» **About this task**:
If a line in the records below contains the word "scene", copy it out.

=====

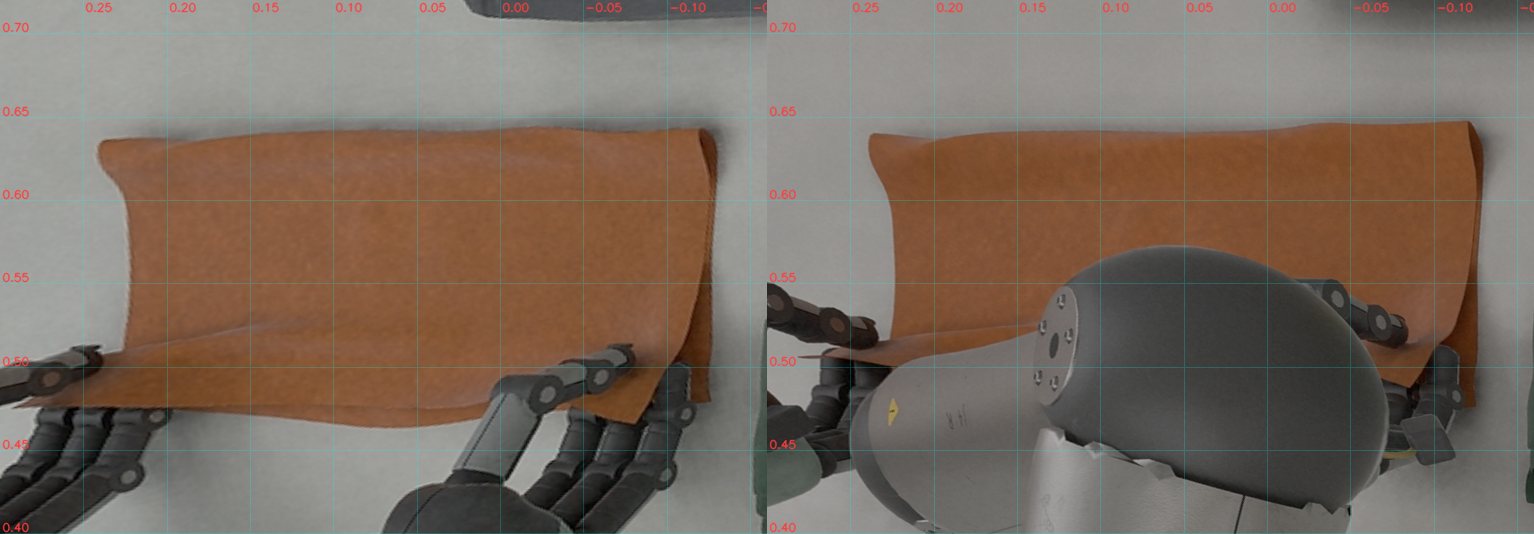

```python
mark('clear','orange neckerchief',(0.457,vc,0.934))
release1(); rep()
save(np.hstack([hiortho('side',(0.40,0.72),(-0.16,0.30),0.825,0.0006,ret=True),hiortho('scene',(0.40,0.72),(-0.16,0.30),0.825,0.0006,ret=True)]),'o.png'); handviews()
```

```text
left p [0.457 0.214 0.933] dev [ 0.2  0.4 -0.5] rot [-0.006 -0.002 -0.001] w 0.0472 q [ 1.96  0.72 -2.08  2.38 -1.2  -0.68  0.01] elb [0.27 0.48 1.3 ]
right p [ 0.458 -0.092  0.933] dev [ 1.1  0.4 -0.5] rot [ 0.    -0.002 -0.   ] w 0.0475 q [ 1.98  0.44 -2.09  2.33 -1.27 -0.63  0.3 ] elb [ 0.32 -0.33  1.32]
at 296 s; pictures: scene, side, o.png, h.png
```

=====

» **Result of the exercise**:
save(np.hstack([hiortho('side',(0.40,0.72),(-0.16,0.30),0.825,0.0006,ret=True),hiortho('scene',(0.40,0.72),(-0.16,0.30),0.825,0.0006,ret=True)]),'o.png'); handviews()
at 296 s; pictures: scene, side, o.png, h.png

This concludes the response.